The Right to Keep and Bear Arms is a "God given" right, pre-existing any government.

The Second Amendment is a Civil Liberty, protecting people from a government that might try to infringe on that pre-existing right in the vein of the Locke "social contract".

In that contract we the people give the government permission to act on our behalf. Violate that contract and we may remove said government from power any time we wish.

Liberty being as John Stuart Mill defined it: freedom to act, absence of coercion.
Right, a legal or moral entitlement. In the case of RKBA, recognized by the founders as an entitlement, given by God to man to defend life and freedom.

It's pretty heavy stuff which is why so many anti's can't grasp the concept. They can't grasp the concept, as our founders DID, that "we the people" should always have the ability to pick up our shotguns, "assault weapons", .50 caliber "sniper rifles" with our "cop killer bullets" and remove, by force if necessary, a government gone out of control. It is that always present possibility, our founders believed, that would keep government from going out of control in the first place. It is still a valid concept, and Scalia's writings in Heller talk about it being still valid.

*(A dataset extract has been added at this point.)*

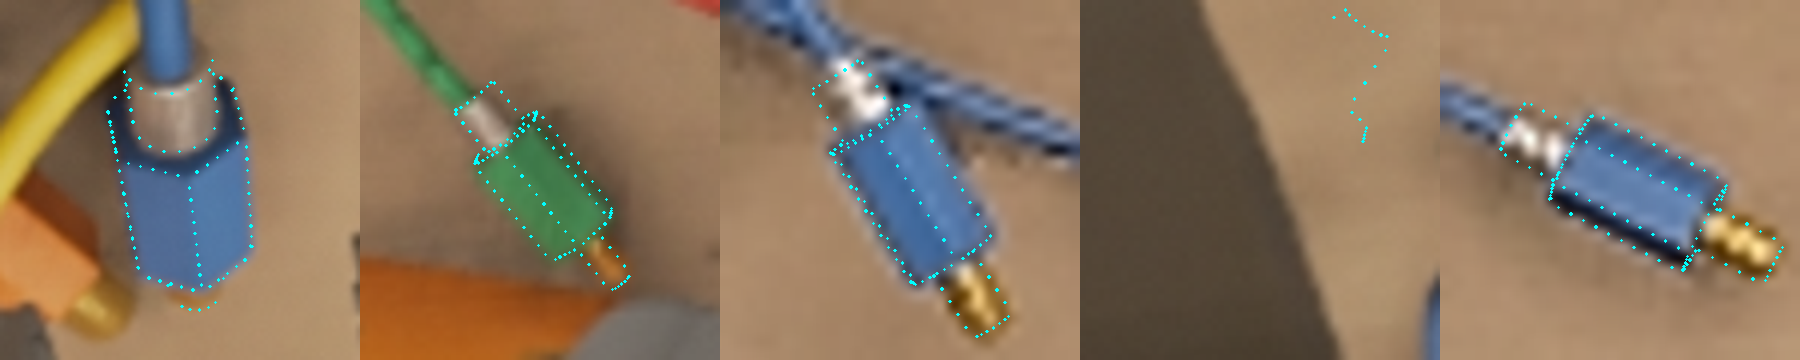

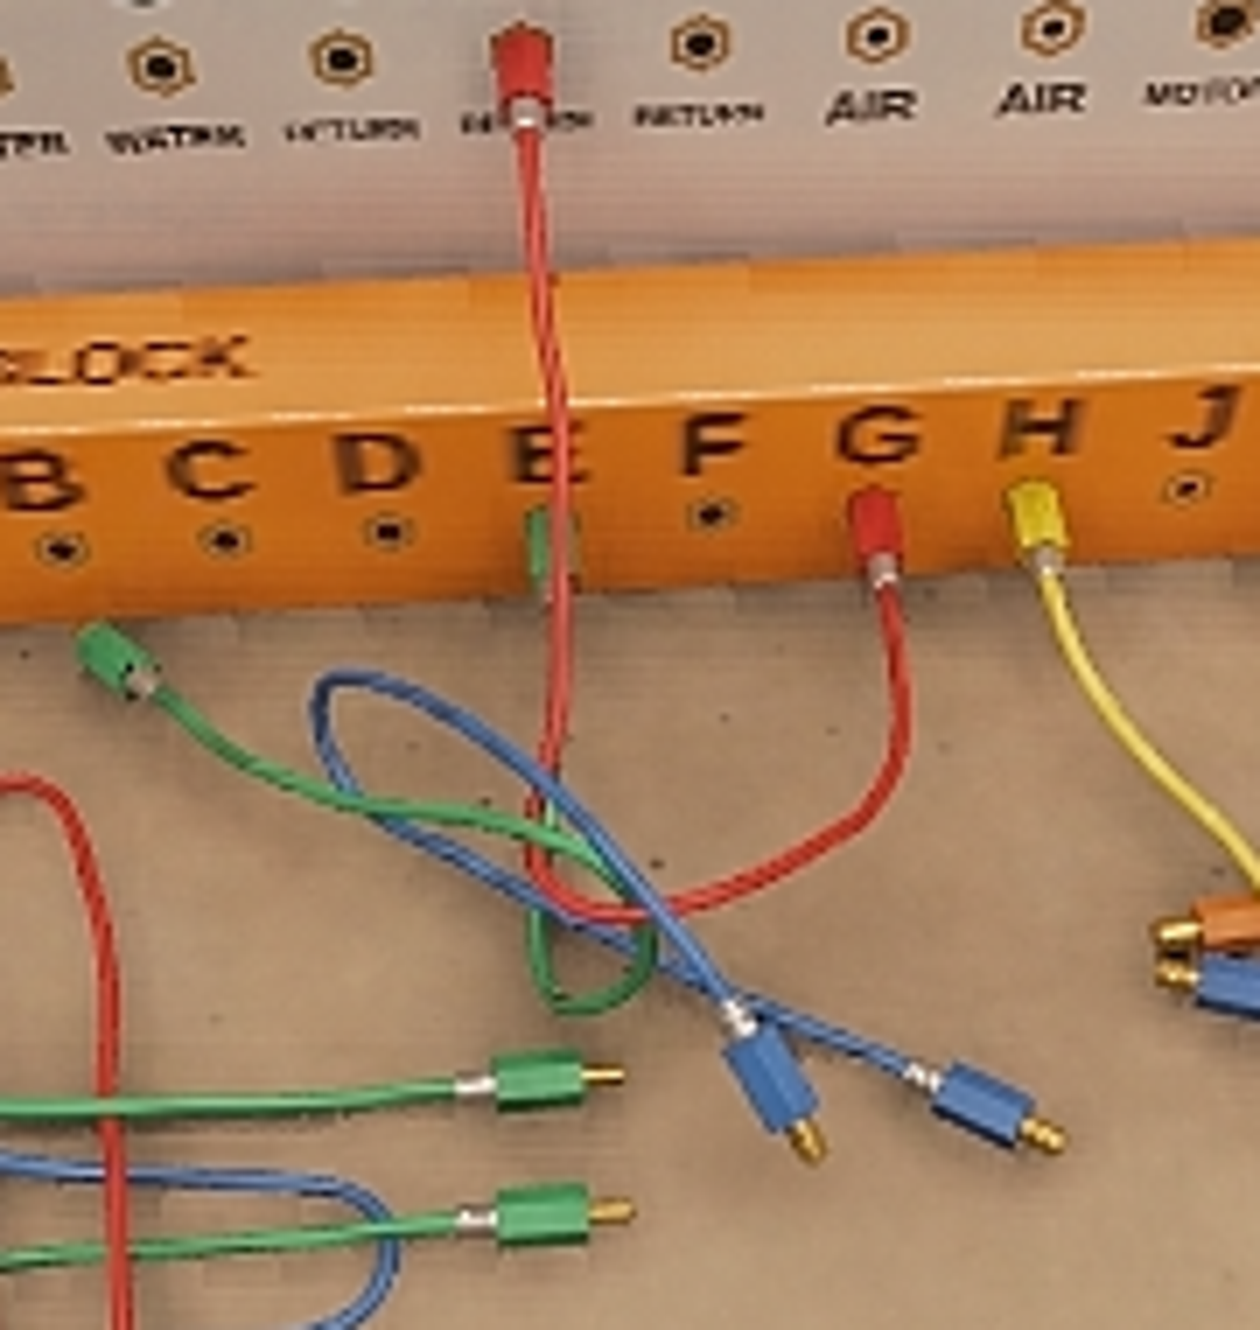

That's a scary concept, maybe not even practical, but it is core belief on which the Constitution was founded, that the people wield absolute power and the only way to keep it that way is for us to be able to fight back if necessary.
 
Well, based on what I'm reading, people say there is a difference don't readily define it. Civil liberty is well defined but Civil right lesser so. It seems to be a civil liberty.
 
The Bill Of Rights is a list of things that are recognized as being inherently possessed by people prior to the formation of government. They are unique in regards to the rest of the constitution in that they are simply things the government recognizes as being pre-existing and therefore incapable of being infringed upon by (a legitimate) government.
 
It's a limitation on the power of government.

More broadly, it is one of the limits of our consent to be governed.

"You, the government, have this much permission, but no more."

By Jefferson's logic in the Declaration, once a government goes beyond the consent of the governed, the governed have the duty to abolish it, and replace it with a government that will stay within the limits of their consent. That duty can be expressed peacefully, if possible, or violently, if necessary.

Remember, too, that the violent route is only "right" if you win. If you lose, you're likely to hang by the neck until you are dead, dead, dead. I think Ben Franklin had something to say about that. (As well as about the pulchritude of rich, young French women.)

--Shannon
 
Neither - it is a pre-existing God given right. Our Constitution recognizes it as so. The Bill of Rights did not grant rights - it only recognizes them. In fact, the 9th and 10th amendments allude to other rights not expressly stated. Even if Congress passes laws eliminating the recognition of those rights, they still exist.